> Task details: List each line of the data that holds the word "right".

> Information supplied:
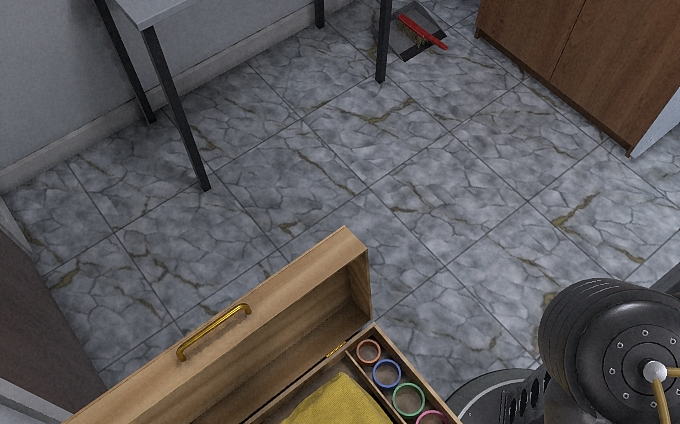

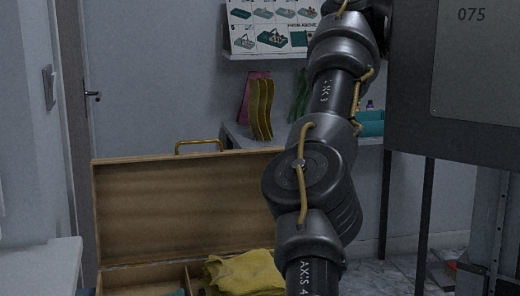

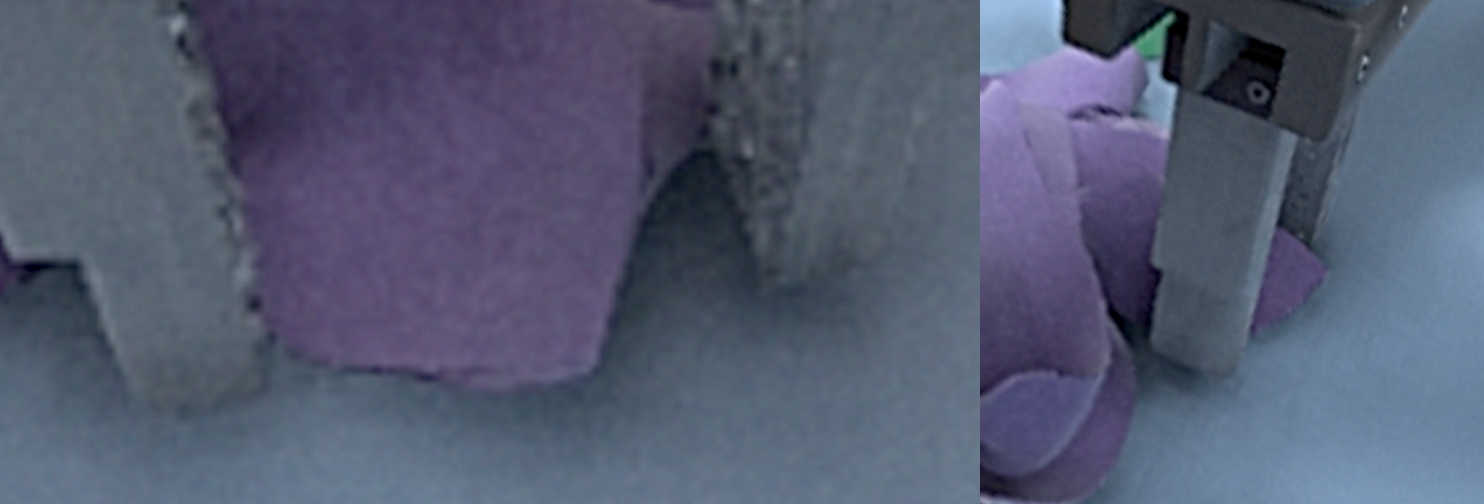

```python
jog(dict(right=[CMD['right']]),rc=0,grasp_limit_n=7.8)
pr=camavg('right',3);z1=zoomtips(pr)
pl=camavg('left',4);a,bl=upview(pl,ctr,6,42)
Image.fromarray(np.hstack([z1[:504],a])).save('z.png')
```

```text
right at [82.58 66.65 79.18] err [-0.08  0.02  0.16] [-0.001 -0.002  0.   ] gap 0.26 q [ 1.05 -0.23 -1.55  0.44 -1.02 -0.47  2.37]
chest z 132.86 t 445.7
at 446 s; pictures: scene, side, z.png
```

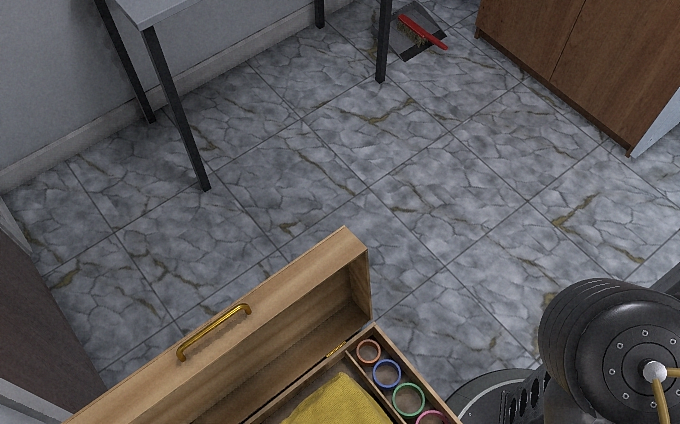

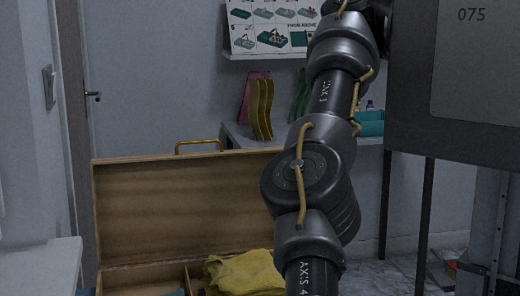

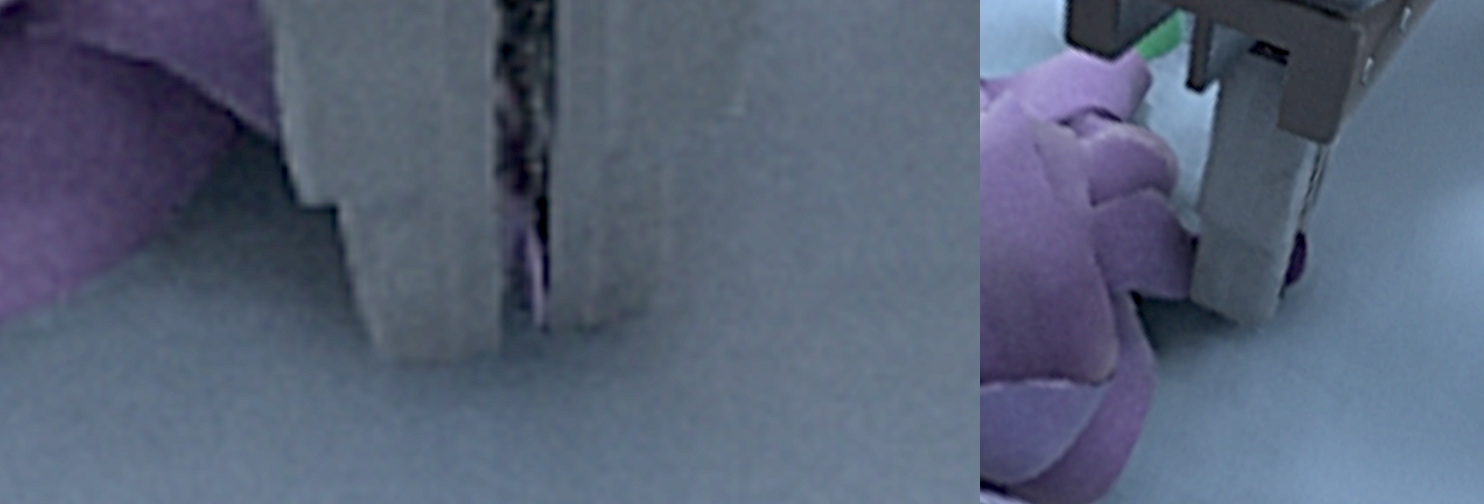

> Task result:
jog(dict(right=[CMD['right']]),rc=0,grasp_limit_n=7.8)
pr=camavg('right',3);z1=zoomtips(pr)
right at [82.58 66.65 79.18] err [-0.08  0.02  0.16] [-0.001 -0.002  0.   ] gap 0.26 q [ 1.05 -0.23 -1.55  0.44 -1.02 -0.47  2.37]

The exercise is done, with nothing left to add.